Las enormes hembras de aceitero llevan el abdomen repleto de miles de huevos, y deambulan a ras de tierra poniendo aquí y allá lotes de algunos centenares. De cada huevo nace una minúscula larva, pegajosa y de fuertes uñas triples, la larva triungulinum. Estas larvillas trepan por la hierba, se suben a una flor y allí se quedan quietas. En cuanto llega a la flor una abeja, las larvas rápidamente trepan a su cuerpo, agarrándosele al pelo con las uñas. Así, bien sujetas, viajan con la abeja hacia su nido. Allí, en la oscuridad, cuando la abeja esté poniendo un huevo, entonces y solamente entonces, una sola larva se bajará de ella. Quedará subida al huevo, que flota como una balsa en un mar de miel, ese líquido viscoso en el que la larva moriría pegada con sólo rozarlo. La abeja no repara en el tripulante del huevo, y sella la celda. Entonces la larva de aceitero se come el interior del huevo flotante, y dentro de la delgada cáscara se transforma en otra larva semejante a un gusano, que sí puede tomar miel y que crece y crece hasta llenar la celda.

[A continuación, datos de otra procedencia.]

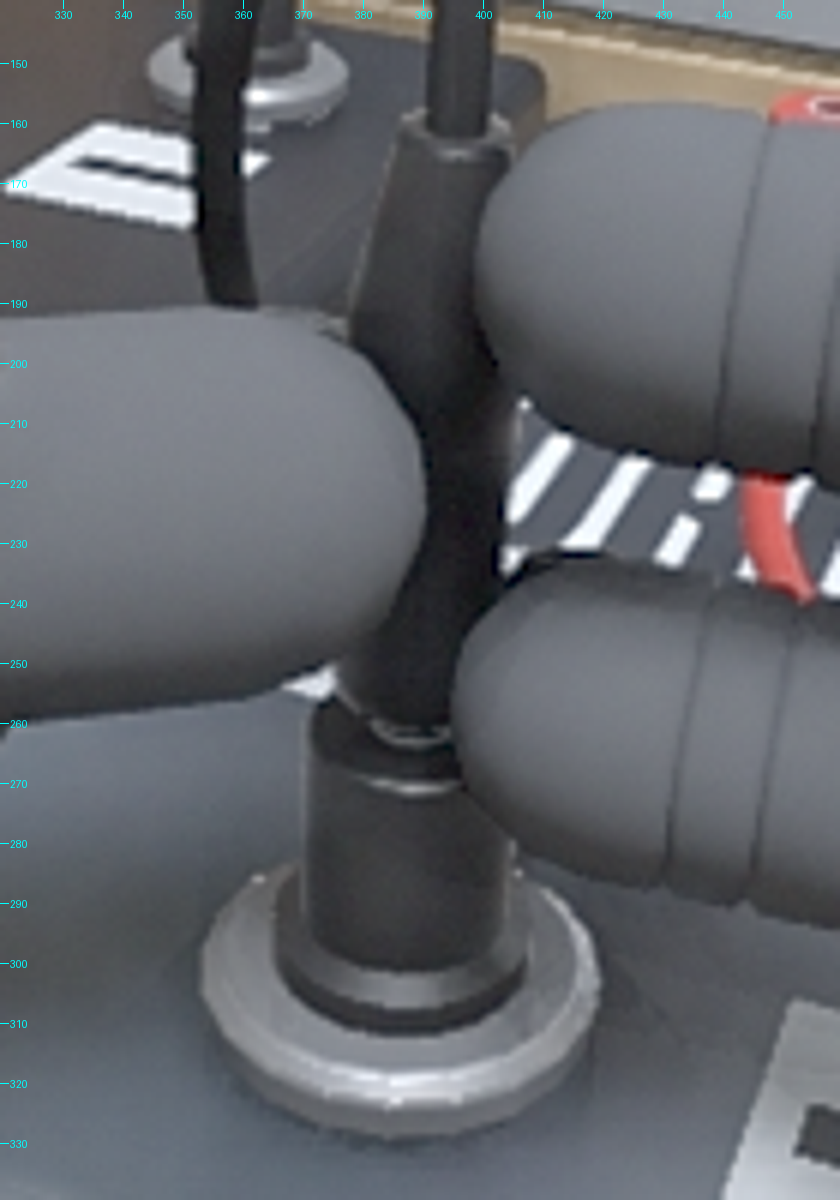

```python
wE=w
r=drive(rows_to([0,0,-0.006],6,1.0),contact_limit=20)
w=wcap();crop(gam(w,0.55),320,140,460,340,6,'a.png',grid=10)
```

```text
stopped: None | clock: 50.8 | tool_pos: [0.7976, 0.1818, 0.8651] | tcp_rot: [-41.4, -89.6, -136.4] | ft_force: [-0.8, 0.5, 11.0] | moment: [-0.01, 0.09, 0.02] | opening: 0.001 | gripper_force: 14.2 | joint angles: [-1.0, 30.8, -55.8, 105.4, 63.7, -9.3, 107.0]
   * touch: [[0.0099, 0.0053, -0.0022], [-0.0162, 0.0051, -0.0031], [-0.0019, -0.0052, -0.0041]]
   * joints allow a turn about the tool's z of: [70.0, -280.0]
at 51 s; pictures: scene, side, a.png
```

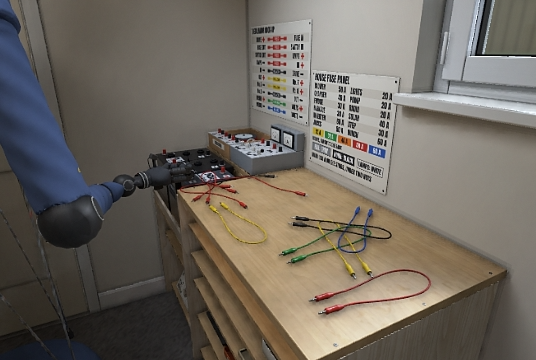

No conozco ningún ciclo vital que me parezca más extraño que el del aceitero: viajero, parasitoide de huevos y posterior comedor de miel. Y sin embargo no es nada excepcional dentro de los escarabajos de su familia, los Meloidos. Uno de ellos, el Sitaris, llevó a Fabre a descubrir la hipermetamorfosis, ese desarrollo que implica larvas de más de una forma distinta, como ejemplifica el propio aceitero o la mantispa, en otro orden de insectos. ¿Cómo habrá surgido el insólito ciclo vital de los Meloidos? Hay indicios de que el transporte a lomos de abeja (foresia) podría haber evolucionado varias veces independientemente dentro de esta familia de insectos. Si sucedió así, entonces la evolución no solo genera seres increíbles, sino que parece complacerse en ir más allá de nuestra imaginación una y otra vez.
La vida de un Meloido parasitoide de abejas la cuenta mucho más detalladamente Fabre en sus Souvenirs Entomologiques.